Conscience and authority, part 3

(SDG)

In the combox for part 2, a reader writes:

But where might the concept of natural law come in — that is, the idea that certain moral laws are written on all people's hearts, such that they cannot authentically claim that they didn't recognize the wrongness of a certain action?

It would seem to me that such persons would have to actively "bury" the natural law in order to not recognize the wrongness of such actions — and it is that choice to "bury" the law that is sinful and extends sin to the actions that follow.

Natural law is assumed throughout my comments on conscience and authority. If there were no natural law, we would have no basis for arriving at judgments of right and wrong — we could only have blind intuitions, authoritative declarations or some combination of the two. Morality would seem totally random to us; we could have no insight into why something was right or wrong.

The possibility of "burying" or suppressing innate knowledge of right and wrong is of course always an ever-present factor to be contended with. To the extent that one is culpable for the false conclusions one arrives at, one has deliberately avoided reaching, or has at least sabotaged, one's "last best" judgment about the right thing to do.

To that extent, one is culpable for misforming one's conscience and therefore to that extent for the false judgments one arrives at — what is called "vincible" ignorance — and the sinful acts one commits in that state.

However, the disfiguring effects of original sin upon the faculties — what Catholic theology calls concupiscence — are also an important factor impeding us from coming to a knowledge of the truth, even the truth written on our hearts. Because of this, it can be difficult or even impossible for us to ascertain the extent to which our own acts of suppression, as opposed to the innate brokenness of our fallen condition, are responsible for our flawed knowledge of moral truth.

So, while it's true that the moral law is written on our hearts so that we have knowledge of the truth, it's also true that our intellects have been darkened by original sin, and this darkened condition is part of the concupiscent weakness that, even after original sin is washed away by baptism and we are reborn in Christ, makes it hard for us to attain, understand and retain spiritual truth in the fulness of its beauty and integrity.

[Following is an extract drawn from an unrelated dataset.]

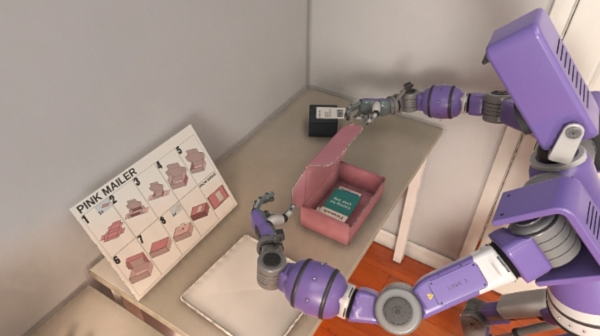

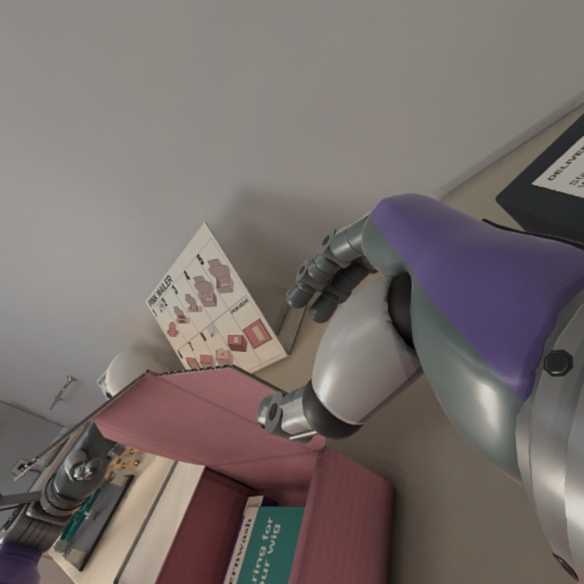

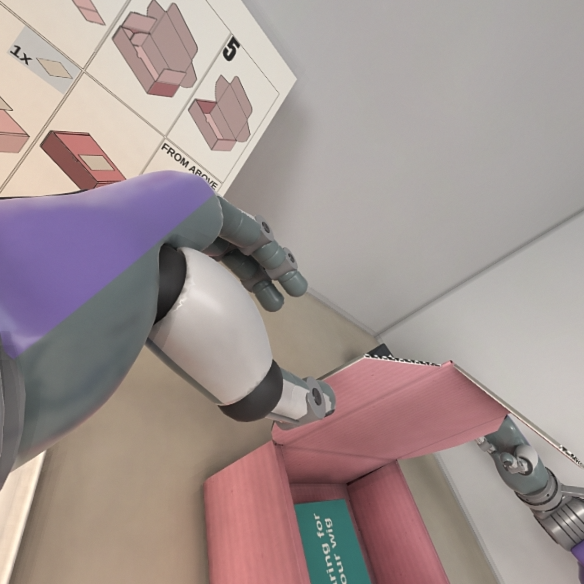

This is why we need proper formation, as well as the illumination of regeneration, to help compensate for, correct and transcend the limitations of our broken ability to interpret correctly the truths written on our hearts. Ignorance of this sort, for which one is not culpable, is called "invicible" ignorance.

Thus, for example, we can't necessarily say with confidence that a Protestant raised in a culture where acceptance of contraception is unanimous, or a Muslim raised with acceptance of polygamy, etc., is personally culpable for suppressing his conscience on these points — i.e., that his ignorance is vincible rather than invincible. Unanimous cultural consensus carries significant moral authority, and in the absence of adequate formation the truths written on our hearts may not come across with sufficient clarity to the darkened intellect to empower the individual to challenge his culture.

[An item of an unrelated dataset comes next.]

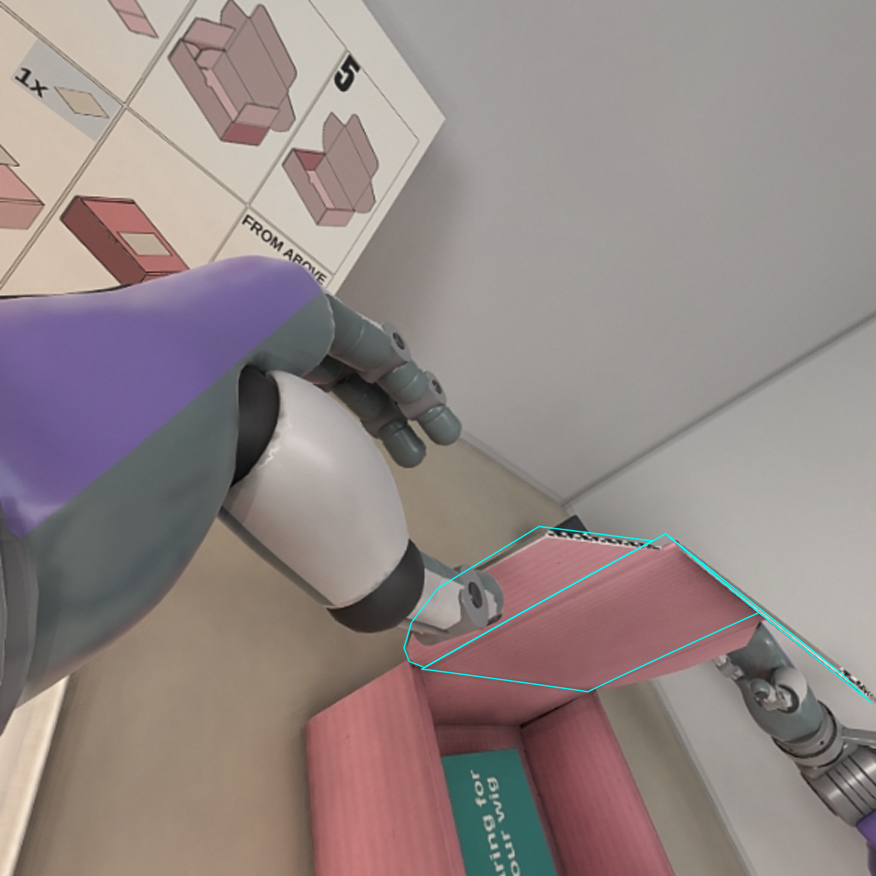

Or again they may, by God's grace, for a particular person. But it's for God alone to judge that in a particular case a person is necessarily culpable for burying the witness of his conscience. Even when it comes to more disturbing practices or institutions (female genital mutilation or male castration, for instance, or even human sacrifice), ascertaining the moral culpability of individuals is not for use to judge.

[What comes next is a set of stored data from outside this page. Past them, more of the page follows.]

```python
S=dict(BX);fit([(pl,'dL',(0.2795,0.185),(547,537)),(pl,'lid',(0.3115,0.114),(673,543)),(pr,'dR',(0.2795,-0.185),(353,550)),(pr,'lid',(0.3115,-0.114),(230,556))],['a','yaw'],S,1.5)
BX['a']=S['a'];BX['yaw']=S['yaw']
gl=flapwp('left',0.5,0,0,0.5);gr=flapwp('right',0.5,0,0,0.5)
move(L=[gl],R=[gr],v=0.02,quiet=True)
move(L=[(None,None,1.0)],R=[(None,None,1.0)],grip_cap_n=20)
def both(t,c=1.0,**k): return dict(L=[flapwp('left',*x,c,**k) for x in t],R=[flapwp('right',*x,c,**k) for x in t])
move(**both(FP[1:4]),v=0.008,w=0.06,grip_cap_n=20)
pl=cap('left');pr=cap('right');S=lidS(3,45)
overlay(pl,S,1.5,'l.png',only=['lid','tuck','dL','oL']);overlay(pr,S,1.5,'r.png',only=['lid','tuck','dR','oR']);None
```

I'm not denying that individuals in such cultures, or some individuals, may know somewhere deep down that these things are wrong, and may be culpable for suppressing such knowledge of the truth as they may find written on their hearts. I'm saying that concupiscence complicates things, and only God can can ascertain the vincibility or invicibility of particular errors, the culpability or inculpability of a particular person's failure to discern truths written on our hearts.